店員がすぐさまご飯とお冷ボトルを持って来る。
ご飯から湯気が出ている。熱を持っている。熱は最悪だ。血管を開かせ神経を過敏にも刺激する。冷えるまで待つしかない。豆腐もだ。表面が冷えても内側に熱を溜めこむ豆腐は麻婆豆腐の唐辛子より更に厄介な伏兵。痛い、痛すぎる。

食欲が邪魔をしてきた。ご飯を小皿に、麻婆豆腐と絡めてスプーンで掬い口まで持ち上げている。まだ口の中が冷えていない、ご飯も冷えていない。時期尚早。
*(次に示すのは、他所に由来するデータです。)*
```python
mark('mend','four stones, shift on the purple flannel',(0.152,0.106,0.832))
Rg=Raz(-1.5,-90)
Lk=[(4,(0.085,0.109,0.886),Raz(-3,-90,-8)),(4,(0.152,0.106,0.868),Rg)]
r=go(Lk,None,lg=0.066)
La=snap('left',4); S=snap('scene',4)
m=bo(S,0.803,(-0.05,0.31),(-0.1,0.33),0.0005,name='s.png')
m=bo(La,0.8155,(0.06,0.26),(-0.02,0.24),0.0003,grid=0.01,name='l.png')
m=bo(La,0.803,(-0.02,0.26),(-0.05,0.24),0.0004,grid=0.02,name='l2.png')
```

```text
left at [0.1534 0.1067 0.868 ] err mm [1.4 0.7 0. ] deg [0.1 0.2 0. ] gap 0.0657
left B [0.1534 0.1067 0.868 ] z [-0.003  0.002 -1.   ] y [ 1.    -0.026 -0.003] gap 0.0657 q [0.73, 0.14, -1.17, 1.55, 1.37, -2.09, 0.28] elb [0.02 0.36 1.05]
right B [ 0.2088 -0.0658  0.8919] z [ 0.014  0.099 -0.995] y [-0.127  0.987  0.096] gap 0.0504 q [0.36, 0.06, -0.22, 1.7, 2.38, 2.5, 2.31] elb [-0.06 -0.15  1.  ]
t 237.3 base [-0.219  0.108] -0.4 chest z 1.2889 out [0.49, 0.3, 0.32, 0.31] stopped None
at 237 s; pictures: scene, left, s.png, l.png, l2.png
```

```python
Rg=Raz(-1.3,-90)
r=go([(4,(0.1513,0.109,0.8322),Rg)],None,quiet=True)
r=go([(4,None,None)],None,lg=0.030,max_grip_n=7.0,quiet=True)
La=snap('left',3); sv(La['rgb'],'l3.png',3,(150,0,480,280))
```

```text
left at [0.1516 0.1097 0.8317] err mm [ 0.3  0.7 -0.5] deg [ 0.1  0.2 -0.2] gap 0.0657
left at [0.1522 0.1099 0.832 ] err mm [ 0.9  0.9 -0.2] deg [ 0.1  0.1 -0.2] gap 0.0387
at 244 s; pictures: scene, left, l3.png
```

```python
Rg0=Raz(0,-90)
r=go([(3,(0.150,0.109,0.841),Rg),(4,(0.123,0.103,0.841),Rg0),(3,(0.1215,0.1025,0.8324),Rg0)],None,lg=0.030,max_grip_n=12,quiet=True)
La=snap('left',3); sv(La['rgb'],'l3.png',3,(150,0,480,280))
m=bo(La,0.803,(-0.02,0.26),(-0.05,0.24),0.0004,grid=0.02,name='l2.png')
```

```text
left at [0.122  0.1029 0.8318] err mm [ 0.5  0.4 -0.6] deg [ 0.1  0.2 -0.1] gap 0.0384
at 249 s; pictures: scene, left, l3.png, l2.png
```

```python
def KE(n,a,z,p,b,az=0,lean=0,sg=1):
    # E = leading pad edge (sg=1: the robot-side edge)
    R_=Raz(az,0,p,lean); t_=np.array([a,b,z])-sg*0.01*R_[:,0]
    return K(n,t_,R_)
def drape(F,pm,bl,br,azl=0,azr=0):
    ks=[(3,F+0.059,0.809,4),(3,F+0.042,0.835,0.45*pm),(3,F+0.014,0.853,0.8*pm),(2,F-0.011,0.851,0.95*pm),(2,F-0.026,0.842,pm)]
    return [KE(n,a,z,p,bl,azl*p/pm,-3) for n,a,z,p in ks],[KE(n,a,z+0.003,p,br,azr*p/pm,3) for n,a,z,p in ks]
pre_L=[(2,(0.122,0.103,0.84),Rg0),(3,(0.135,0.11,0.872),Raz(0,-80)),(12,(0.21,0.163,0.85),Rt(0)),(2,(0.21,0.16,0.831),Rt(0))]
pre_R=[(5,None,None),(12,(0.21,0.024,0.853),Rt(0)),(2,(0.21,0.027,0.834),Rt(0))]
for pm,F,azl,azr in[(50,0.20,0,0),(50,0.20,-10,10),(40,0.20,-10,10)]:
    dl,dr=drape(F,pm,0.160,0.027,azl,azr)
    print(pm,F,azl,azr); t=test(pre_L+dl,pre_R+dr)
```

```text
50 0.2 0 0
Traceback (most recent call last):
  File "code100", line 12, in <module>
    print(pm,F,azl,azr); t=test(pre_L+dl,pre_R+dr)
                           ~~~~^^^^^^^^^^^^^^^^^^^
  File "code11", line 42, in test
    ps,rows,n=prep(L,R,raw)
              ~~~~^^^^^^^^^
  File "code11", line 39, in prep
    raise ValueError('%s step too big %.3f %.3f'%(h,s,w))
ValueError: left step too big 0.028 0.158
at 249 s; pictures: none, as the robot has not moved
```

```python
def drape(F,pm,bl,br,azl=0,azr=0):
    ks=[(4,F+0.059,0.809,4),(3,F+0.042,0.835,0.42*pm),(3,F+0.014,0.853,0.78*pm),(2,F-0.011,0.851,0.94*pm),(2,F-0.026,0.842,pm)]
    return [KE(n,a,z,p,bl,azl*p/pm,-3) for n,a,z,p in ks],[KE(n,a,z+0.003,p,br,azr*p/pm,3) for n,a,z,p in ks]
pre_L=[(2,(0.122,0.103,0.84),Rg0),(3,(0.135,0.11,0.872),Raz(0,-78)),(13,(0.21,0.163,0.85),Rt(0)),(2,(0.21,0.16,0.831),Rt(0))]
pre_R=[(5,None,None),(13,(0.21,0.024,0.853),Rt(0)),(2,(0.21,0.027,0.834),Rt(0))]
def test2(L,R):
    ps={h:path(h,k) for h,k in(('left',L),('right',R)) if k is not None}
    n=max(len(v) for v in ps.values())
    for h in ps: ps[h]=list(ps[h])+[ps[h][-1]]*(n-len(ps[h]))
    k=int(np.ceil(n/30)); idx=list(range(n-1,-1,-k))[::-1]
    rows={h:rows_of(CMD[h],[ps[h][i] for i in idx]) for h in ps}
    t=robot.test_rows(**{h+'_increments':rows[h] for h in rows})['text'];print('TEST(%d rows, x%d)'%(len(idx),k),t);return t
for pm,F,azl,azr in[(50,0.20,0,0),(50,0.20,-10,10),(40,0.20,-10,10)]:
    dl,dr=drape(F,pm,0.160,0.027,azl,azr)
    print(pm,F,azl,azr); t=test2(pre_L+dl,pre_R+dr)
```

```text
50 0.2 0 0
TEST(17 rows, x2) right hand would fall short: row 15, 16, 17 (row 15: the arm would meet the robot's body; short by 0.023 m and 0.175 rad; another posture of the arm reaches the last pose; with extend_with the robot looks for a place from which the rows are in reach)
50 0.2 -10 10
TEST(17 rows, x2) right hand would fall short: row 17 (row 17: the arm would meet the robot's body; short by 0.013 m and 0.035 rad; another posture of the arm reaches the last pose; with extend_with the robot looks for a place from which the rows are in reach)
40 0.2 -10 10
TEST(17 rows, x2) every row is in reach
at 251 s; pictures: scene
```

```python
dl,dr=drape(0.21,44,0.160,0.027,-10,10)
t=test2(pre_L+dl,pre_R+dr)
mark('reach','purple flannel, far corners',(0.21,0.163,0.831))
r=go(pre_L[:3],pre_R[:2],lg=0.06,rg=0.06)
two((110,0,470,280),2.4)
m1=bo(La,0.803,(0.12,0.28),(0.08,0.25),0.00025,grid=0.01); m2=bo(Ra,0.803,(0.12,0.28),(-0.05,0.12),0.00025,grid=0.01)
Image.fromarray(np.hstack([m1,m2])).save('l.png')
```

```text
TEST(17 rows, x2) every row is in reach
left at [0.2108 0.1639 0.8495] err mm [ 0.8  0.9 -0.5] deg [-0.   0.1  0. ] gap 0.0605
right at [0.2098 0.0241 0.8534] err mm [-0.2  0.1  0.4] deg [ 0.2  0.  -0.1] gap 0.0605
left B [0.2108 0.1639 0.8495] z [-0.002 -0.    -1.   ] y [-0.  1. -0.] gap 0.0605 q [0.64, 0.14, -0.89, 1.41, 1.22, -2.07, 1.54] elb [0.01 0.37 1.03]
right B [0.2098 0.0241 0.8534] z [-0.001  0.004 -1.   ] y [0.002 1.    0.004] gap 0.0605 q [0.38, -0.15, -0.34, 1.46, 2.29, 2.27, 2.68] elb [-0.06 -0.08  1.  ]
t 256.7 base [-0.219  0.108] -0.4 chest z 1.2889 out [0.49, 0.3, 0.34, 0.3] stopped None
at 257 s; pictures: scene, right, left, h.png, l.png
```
なのに食欲は既に次の一口を求めていた。

口腔を蹂躙し、舌を串刺しにする、痛み。

何でこの麻婆豆腐はおいしいの?何でおいしいのに辛いの?

辛い。
汗が、目に入りそう。
お冷。
お腹が。
ご飯が冷えない。
麻婆豆腐がまだある。
どうして。
どうして。
なんで私はこんなに辛い物を食べているの。
どうして。
辛い、辛いよ。
涙が出そうになる。
手が止まらない。
おいしい。
痛い。
水を。
痛い。
おいしい。
痛い。
残そうか。
残して諦めようか。
駄目。
なんで。
だって、食べたい。
いやよ、食べたくない。
でもおいしい。
でも辛い、痛い。
痛い。
お冷。

脳裏を駆け回る言葉が少しずつ脱落していく感覚。視界がクリアに――精神がフラットに――ただ、食べたいという食欲だけが、何度も何度も拷問のように繰り返された痛みを克服するかのような、境地へ。

次の匙を。
次の匙を。
次の――

「あ・・・・・・?」

次の麻婆豆腐は、もうない。
ご飯も無い。
皿の中の全てのものを、食べ終えている。

「・・・・・・った」

その事実を認識した瞬間に、駆け抜ける快感。

「・・・やっ、た」

告げられる、勝利のファンファーレ。


「やったぁぁぁぁーーーーーッ!!」

彼女はその煉獄と天国の狭間を潜り抜け、現世に舞い戻った。
人は何故辛い物を求めるのか。辛い物を求める人間は果たして幸せか。
その答えが、彼女の中で出た。

――この達成感は、代えがたい価値がある。

そして、溢れ出る歓喜を抑えられないまま、私は親友の方を向いて――

「やった、やったよ悟子――」
「・・・・・・」

ぺらり、と紙の捲れる音。読んでいるのは、さっき本屋で買ったらしい漫画。
こっちを見ていない。というか、完全に興味が無い。
その漫画を暫く読んで、悟子は一言。

「あ、今いい所だからちょっと待ってて」
「――・・・・・・・・・・・・」

その冷めた対応に、今までの辛さが全部吹き飛んで呆然とする。いくら間宵が苦しみの先の達成感を幸せと感じたとしても、それを理解できない人間にとってはただヘンな奴がヘンなことを言って苦しんでいるだけである。そして、そんな光景を見ているのは得てして退屈なものだ。

自分が幸せだからと言ってその幸せを相手と共有できるとは限らない。

幸せって何だろう。そんな哲学的な問いが頭の中をぐるぐる回る間宵だった。
  
 

 
後書き
激辛麻婆をネタにする前に、激辛麻婆を喰らうべし。カラオケに行く前に激辛料理は食べちゃ駄目ですよ。絶対ですよ。約束ですからね。腫れて高音が出なくなったせいでささきいさおと水木一郎の歌ばっかり歌うことになったからね。